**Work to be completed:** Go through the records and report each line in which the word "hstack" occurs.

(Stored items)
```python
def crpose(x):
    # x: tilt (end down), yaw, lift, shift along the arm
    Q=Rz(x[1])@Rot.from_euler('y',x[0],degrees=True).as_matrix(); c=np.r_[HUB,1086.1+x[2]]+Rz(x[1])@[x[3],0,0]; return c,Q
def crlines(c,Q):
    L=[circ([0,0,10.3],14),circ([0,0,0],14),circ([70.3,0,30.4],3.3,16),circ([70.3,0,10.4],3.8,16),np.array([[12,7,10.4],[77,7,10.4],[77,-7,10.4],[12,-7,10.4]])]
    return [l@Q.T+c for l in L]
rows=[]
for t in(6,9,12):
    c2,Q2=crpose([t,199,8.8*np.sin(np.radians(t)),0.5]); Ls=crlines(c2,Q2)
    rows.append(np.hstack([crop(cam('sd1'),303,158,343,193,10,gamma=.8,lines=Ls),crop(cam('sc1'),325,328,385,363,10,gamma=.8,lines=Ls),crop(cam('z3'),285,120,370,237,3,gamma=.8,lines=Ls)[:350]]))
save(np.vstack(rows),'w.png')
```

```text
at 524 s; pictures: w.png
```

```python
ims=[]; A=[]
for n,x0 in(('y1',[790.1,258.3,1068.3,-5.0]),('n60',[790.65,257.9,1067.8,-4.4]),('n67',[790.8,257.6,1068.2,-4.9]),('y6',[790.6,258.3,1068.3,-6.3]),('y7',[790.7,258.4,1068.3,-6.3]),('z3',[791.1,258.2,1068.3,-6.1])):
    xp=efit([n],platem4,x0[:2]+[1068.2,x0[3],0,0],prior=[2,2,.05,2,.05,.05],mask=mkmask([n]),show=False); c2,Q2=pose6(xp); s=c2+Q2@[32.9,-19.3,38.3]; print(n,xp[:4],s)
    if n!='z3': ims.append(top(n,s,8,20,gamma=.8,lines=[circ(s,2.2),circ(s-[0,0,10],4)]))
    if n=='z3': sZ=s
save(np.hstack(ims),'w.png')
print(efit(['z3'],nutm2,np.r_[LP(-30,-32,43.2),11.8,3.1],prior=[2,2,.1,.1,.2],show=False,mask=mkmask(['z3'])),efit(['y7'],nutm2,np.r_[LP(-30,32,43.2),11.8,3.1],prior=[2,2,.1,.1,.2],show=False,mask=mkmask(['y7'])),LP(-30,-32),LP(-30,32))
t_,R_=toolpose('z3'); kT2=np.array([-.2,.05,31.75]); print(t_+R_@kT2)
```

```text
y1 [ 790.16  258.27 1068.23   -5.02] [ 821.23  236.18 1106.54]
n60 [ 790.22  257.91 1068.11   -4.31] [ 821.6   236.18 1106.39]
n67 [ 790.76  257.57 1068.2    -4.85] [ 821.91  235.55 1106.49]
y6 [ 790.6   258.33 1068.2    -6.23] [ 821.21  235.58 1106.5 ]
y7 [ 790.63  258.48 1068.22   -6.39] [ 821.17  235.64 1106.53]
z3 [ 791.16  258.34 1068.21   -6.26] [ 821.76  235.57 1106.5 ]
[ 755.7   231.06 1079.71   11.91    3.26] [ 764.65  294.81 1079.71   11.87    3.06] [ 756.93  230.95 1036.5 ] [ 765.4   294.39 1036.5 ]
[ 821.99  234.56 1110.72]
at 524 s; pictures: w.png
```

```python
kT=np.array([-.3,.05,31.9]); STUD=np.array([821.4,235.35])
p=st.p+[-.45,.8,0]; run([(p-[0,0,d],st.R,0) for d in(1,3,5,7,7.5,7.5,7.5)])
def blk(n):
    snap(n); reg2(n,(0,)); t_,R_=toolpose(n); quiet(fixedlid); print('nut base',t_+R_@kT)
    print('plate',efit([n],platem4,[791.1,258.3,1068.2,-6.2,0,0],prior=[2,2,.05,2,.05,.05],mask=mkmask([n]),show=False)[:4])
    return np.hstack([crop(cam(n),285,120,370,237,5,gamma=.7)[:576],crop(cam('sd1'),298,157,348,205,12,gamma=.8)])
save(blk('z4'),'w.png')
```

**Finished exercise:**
    rows.append(np.hstack([crop(cam('sd1'),303,158,343,193,10,gamma=.8,lines=Ls),crop(cam('sc1'),325,328,385,363,10,gamma=.8,lines=Ls),crop(cam('z3'),285,120,370,237,3,gamma=.8,lines=Ls)[:350]]))
save(np.hstack(ims),'w.png')
    return np.hstack([crop(cam(n),285,120,370,237,5,gamma=.7)[:576],crop(cam('sd1'),298,157,348,205,12,gamma=.8)])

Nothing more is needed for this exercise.